PR_TITLE="chore (automated): update blog posts"
BRANCH_NAME="chore_automated_update_blog_posts_$(date +%s)"
git branch $BRANCH_NAME
git switch $BRANCH_NAME
# There are potentially multiple files if the blog post has images.
git add .
# See if we have any changes. We should.
if [[ -n "$(git status --porcelain)" ]]; then
echo "Creating PR \"$PR_TITLE\" for branch $BRANCH_NAME"
git commit -m "$PR_TITLE"
git push origin $BRANCH_NAME
gh pr create --title "$PR_TITLE" --body "This is an automated PR to update blog posts"
gh pr merge --auto --delete-branch --squash "$BRANCH_NAME"
else
# Shouldn't end up here, but log that there was nothing to sync
echo "Looks like there was nothing to update."
fi
So like before, the GitHub action has already gotten the latest code from the main branch, and we've run our Node.js scripts to get the latest blog posts.
Instead of committing straight to the main branch, we now create a PR via the GitHub CLI.
gh pr create --title "$PR_TITLE" --body "This is an automated PR to update blog posts"

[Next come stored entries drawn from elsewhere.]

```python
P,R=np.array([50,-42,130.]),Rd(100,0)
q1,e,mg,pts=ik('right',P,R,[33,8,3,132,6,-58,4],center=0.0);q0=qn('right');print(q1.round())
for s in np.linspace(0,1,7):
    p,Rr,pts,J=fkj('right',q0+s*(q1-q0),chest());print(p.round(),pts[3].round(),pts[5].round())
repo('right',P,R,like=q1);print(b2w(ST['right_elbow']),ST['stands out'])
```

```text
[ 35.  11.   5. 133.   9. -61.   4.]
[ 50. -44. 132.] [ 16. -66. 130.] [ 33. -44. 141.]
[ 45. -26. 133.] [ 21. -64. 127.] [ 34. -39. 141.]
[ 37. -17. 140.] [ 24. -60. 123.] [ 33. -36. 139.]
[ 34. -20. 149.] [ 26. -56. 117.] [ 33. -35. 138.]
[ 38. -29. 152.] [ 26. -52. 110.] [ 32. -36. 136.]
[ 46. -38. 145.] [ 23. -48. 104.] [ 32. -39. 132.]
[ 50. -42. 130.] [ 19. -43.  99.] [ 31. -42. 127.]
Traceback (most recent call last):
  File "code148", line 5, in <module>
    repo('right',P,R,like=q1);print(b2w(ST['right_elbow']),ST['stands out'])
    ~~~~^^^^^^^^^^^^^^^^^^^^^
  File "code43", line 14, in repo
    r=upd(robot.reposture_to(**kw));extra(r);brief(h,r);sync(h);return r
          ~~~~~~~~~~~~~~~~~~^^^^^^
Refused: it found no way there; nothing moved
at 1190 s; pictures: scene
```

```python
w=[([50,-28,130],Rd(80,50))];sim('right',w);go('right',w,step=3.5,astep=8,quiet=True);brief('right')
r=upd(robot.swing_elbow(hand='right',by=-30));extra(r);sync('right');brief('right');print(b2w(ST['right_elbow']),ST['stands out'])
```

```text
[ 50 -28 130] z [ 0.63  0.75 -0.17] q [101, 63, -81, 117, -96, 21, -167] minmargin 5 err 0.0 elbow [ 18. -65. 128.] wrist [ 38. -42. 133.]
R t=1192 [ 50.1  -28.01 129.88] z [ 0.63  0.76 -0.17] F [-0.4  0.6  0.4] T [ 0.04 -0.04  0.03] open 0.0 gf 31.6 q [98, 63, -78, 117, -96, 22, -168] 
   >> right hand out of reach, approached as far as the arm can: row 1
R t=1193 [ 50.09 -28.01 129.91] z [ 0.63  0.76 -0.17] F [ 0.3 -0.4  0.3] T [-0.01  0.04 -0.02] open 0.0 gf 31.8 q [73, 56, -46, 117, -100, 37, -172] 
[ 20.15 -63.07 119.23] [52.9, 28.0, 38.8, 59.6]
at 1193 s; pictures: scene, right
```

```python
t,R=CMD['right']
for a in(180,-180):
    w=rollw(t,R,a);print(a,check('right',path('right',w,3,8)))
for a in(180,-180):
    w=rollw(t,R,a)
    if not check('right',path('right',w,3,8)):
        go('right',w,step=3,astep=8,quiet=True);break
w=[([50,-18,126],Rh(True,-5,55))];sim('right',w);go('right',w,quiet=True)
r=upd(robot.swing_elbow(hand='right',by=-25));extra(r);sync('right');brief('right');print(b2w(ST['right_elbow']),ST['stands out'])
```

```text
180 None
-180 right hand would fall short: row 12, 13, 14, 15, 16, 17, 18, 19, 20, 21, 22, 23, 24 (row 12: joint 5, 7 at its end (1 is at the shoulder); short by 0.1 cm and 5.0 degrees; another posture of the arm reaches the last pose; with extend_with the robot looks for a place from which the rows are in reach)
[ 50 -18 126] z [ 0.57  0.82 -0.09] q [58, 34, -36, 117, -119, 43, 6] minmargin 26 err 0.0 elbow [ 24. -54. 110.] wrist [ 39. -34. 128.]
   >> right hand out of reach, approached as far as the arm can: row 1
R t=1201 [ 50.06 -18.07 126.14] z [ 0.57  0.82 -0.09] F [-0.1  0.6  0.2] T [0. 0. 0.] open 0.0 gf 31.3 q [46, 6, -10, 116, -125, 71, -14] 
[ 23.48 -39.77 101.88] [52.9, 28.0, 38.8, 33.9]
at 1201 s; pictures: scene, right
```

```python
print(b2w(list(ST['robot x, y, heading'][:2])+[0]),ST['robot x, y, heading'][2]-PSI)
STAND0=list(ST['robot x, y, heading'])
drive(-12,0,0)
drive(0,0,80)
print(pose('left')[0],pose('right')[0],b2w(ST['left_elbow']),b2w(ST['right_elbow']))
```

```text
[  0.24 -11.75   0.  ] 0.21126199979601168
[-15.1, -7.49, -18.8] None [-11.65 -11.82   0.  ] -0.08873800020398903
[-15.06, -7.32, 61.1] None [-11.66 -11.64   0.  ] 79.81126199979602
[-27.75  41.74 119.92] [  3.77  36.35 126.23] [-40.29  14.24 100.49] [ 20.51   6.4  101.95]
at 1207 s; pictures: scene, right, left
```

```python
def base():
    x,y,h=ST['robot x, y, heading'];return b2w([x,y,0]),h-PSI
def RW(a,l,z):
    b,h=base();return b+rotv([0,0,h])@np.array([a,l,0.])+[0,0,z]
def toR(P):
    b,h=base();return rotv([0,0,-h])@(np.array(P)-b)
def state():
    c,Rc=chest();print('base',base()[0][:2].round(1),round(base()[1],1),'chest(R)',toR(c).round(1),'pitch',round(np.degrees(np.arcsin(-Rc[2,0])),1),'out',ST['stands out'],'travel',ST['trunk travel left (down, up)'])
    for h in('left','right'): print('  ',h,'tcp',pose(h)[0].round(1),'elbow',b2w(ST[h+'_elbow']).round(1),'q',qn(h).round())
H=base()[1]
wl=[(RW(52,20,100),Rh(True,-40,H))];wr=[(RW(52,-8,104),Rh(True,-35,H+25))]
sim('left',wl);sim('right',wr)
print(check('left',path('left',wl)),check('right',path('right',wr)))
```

Once the pull request is created, the following GitHub CLI command sets up the PR to auto-merge if all the checks pass.
gh pr merge --auto --delete-branch --squash "$BRANCH_NAME"
The Result
After publishing this post, I ran the GitHub action, and this is the PR it generated and auto-merged.
And that's it. I love automated work, and GitHub Actions and the GitHub CLI facilitate this.